●Deep Dreamを進化させた「A Neural Algorithm of Artistic Style」というアルゴリズムをドイツの研究者がつくったという。例えばある写真を元にして、それをピカソゴッホ風のタッチで描いたらどうなるか、みたいな変換ができる。
http://arxiv.org/pdf/1508.06576.pdf
それを利用してつくったという下の動画(ディズニー『不思議の国のアリス』を様々に変換したもの)を観る限りでは、「だからどうしたの?」という感じのクオリティでしないけど。これだと二つの画像をただランダムに混ぜ合わせているくらいにしか見えない。

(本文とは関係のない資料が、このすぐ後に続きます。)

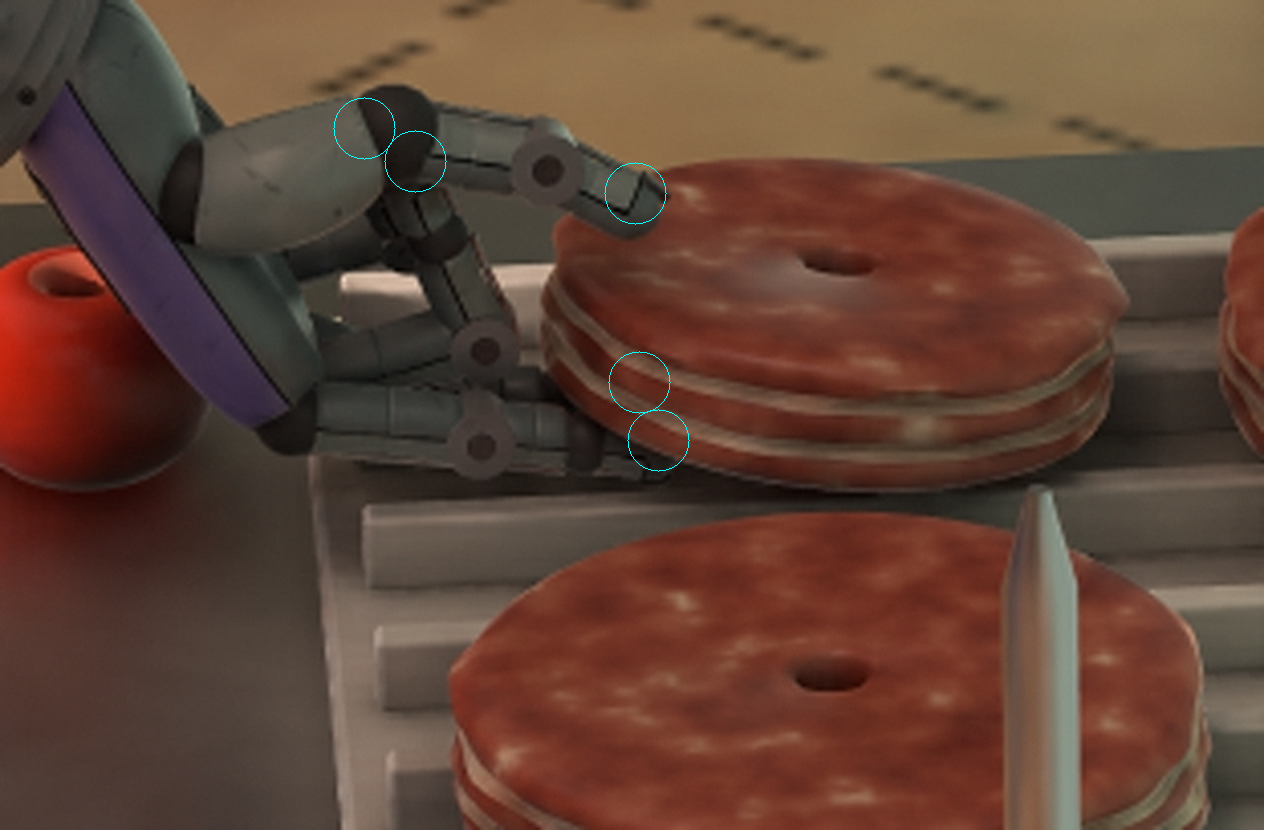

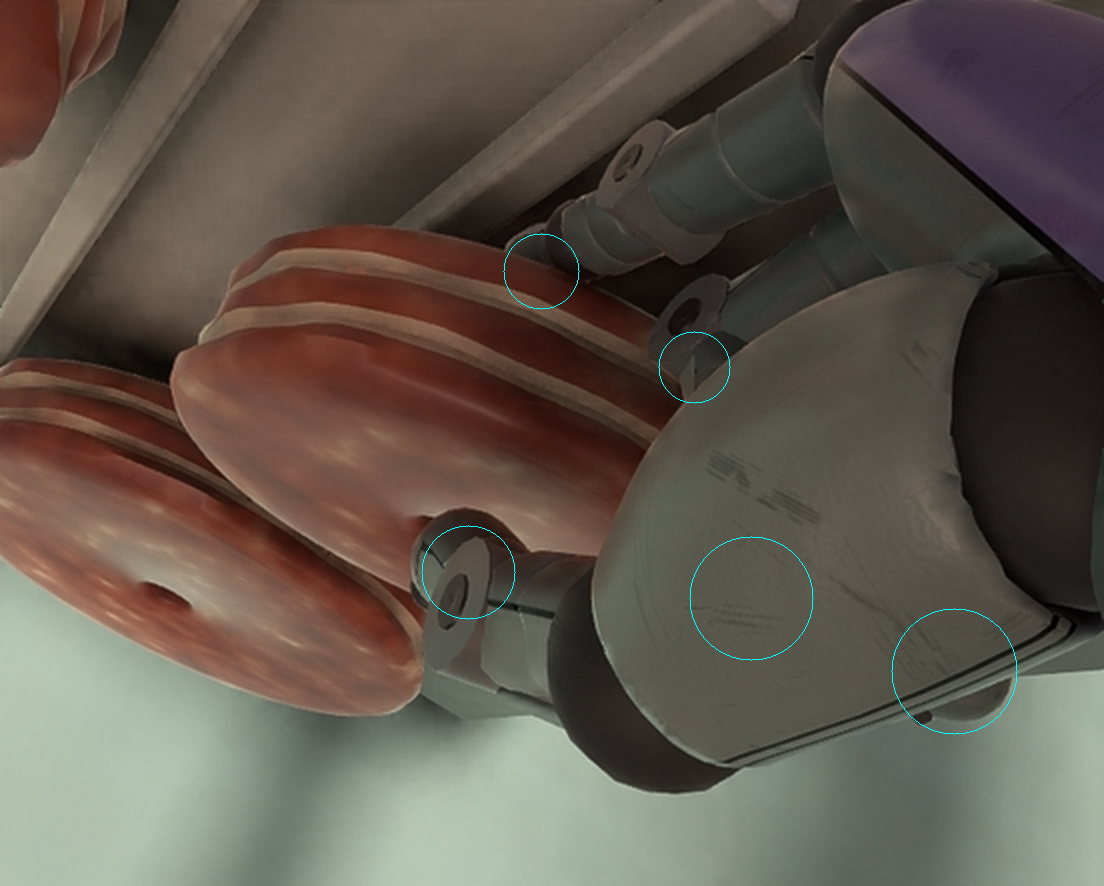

https://vimeo.com/139123754
だけど、例えばゴッホの全作品のデータから「ゴッホの絵画の特徴量」を抽出して、ゴッホがディズニーのキャラクターを描いたらこうなる、というものを生成できる、ゴッホ絵画ジェネレータのようなものを考えることは出来るのではないか。たんに、ディズニーキャラクターをゴッホ風のタッチで描くだけなら別に人間でも出来るし、何も面白くないのだけど、仮にゴッホが実際に、星月夜やアルルの跳ね橋に見出したものと同等のものをディズニーキャラクターに見出したとして、ゴッホ自身が本気でディズニーキャラクターを描いたものとして観ても遜色ないようなクオリティを持った絵を生成できるようなジェネレータを考えられるのではないか、と。
生きているゴッホが実際にディズニーキャラクターを観たとしても、おそらく決してそれをモチーフに(本気で)絵を描くことはなかっただろう。だからそのジェネレータはゴッホ自身とは違うし、その絵画はゴッホの絵ではない。つまり、(たんに仮想的なゴッホの新作ということではなく)この世界に新たなものとして生み出された何かになるはずだろう。とはいえ、それ(ゴッホ+ディズニーキャラ)が絵として面白いものになるのかどうかは分からない。

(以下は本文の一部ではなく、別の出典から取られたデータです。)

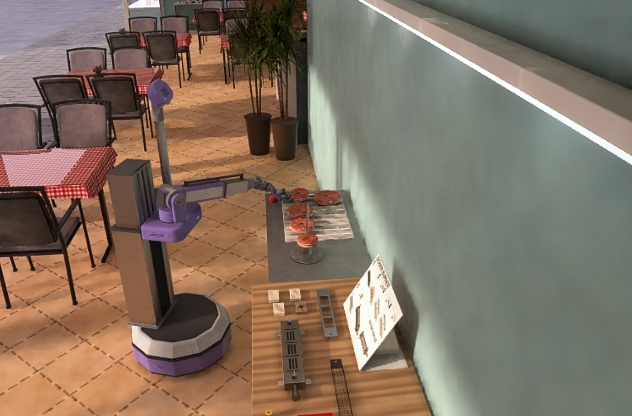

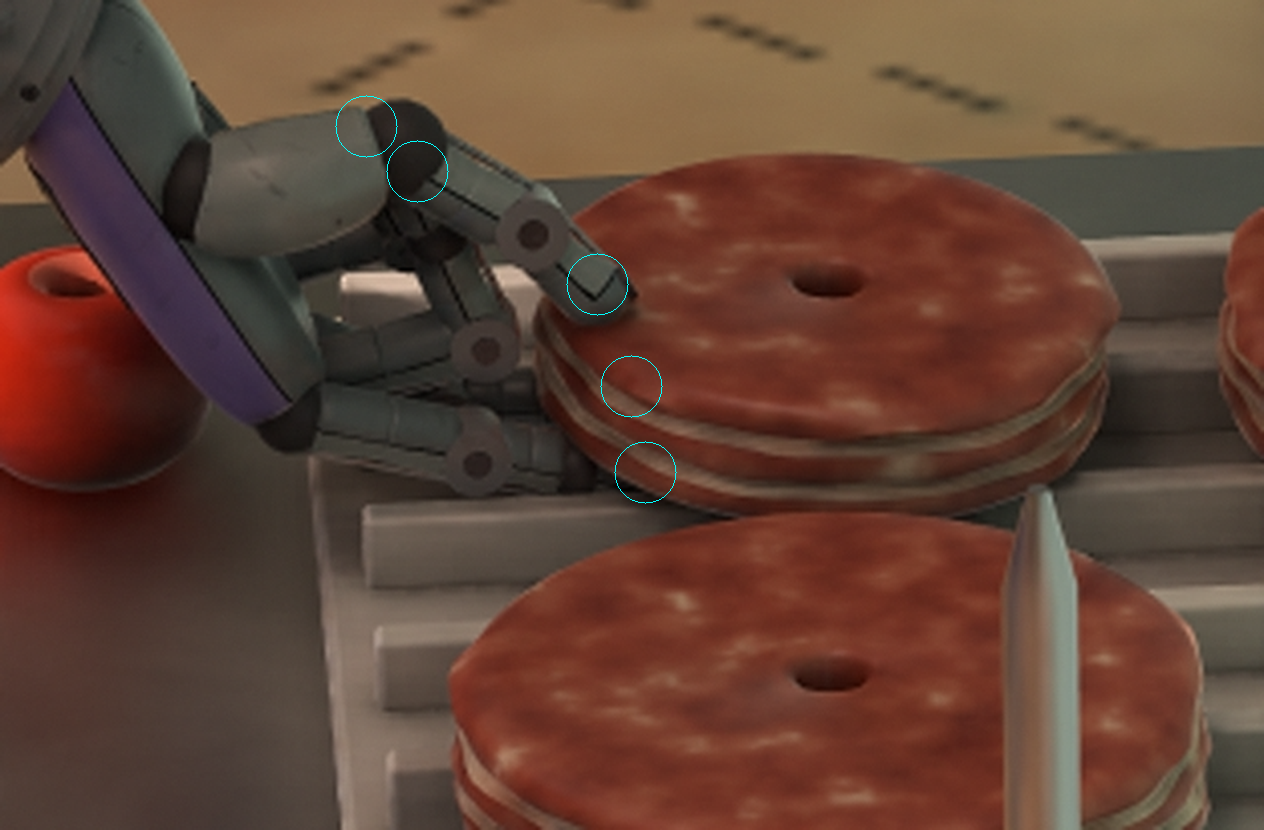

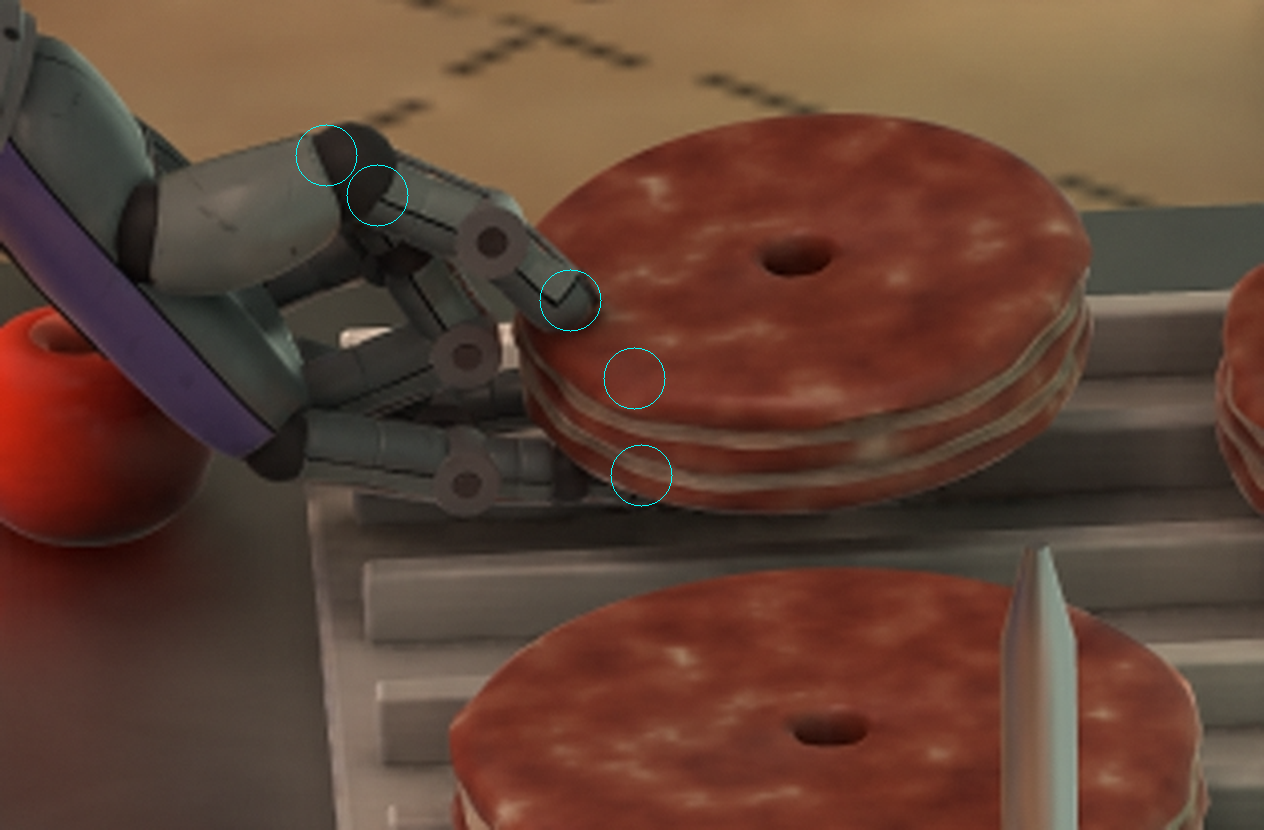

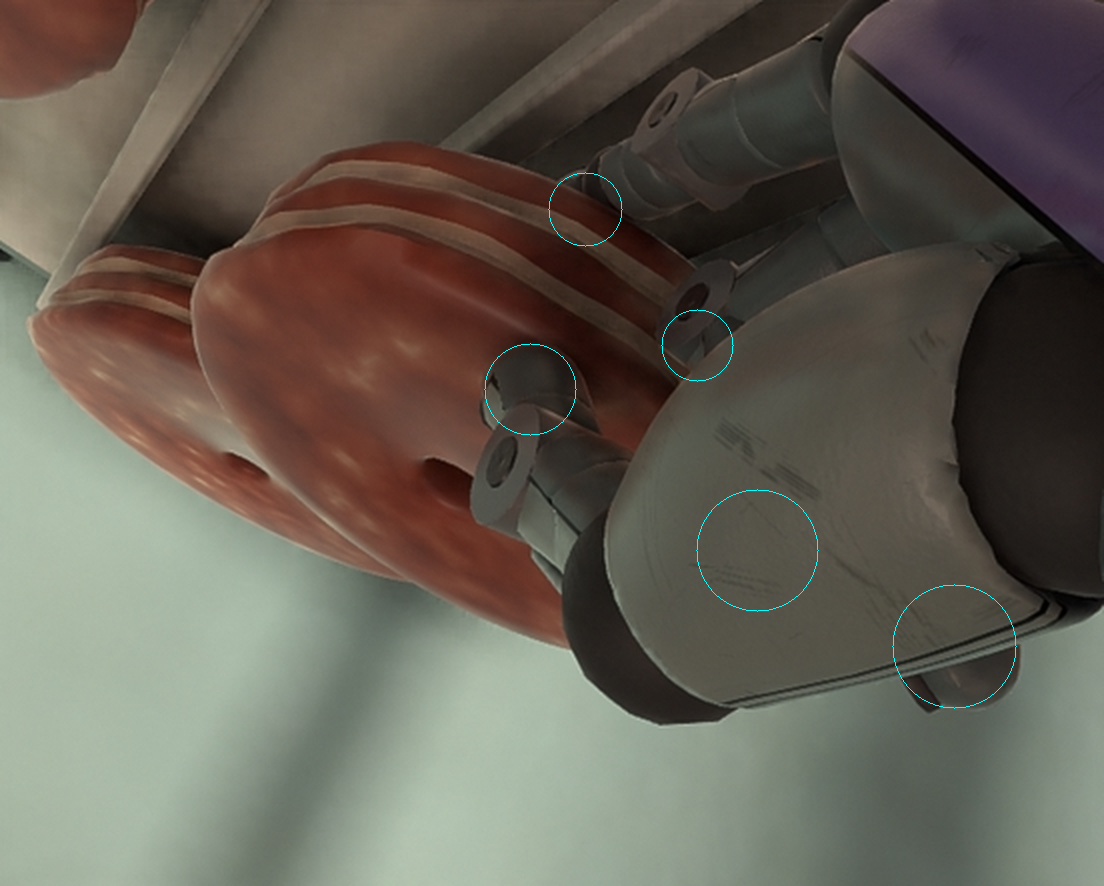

ゴッホ絵画ジェネレータのようなものを開発することこそが、真のフォーマリズムと言えるのではないか。そして、それが実現する時にはじめて、フォーマリズムの限界が確認できる。ゴッホの作品の全てから、本当にゴッホ絵画ジェネレータをつくることは可能なのか。ゴッホの脳、身体、見たもの、生成された感情や思考、生きた環境、経験した出来事、それらすべてからゴッホの「絵画作品」が昇華的に創造(変換)されたとして、ゴッホの作品のみからその「変換規則」を導くことは可能なのか、と。
つまり、コピーゴッホをつくらずに、抽象化されたゴッホ絵画ジェネレータだけを抽出できるのか、ということ。そして、それが可能だとして、そこに「意味」はあるのか、と。
(一つ問題があって、ゴッホ絵画ジェネレータは「どの時期」のゴッホでもなく、時空ワームのように時間の外から把握されたゴッホであることになる。時間的展開を考慮せずに、ただ全作品のデータからつくればそうなるだろう。たんに、つくるときにちゃんと時間的発展を考慮し、○年ころのゴッホという設定を可能にすればいいというだけの話かもしれないが。しかし、どの時期のゴッホとも似ていない絵を生成する、抽象的なゴッホ絵画ジェネレータというのも面白いかもしれない。)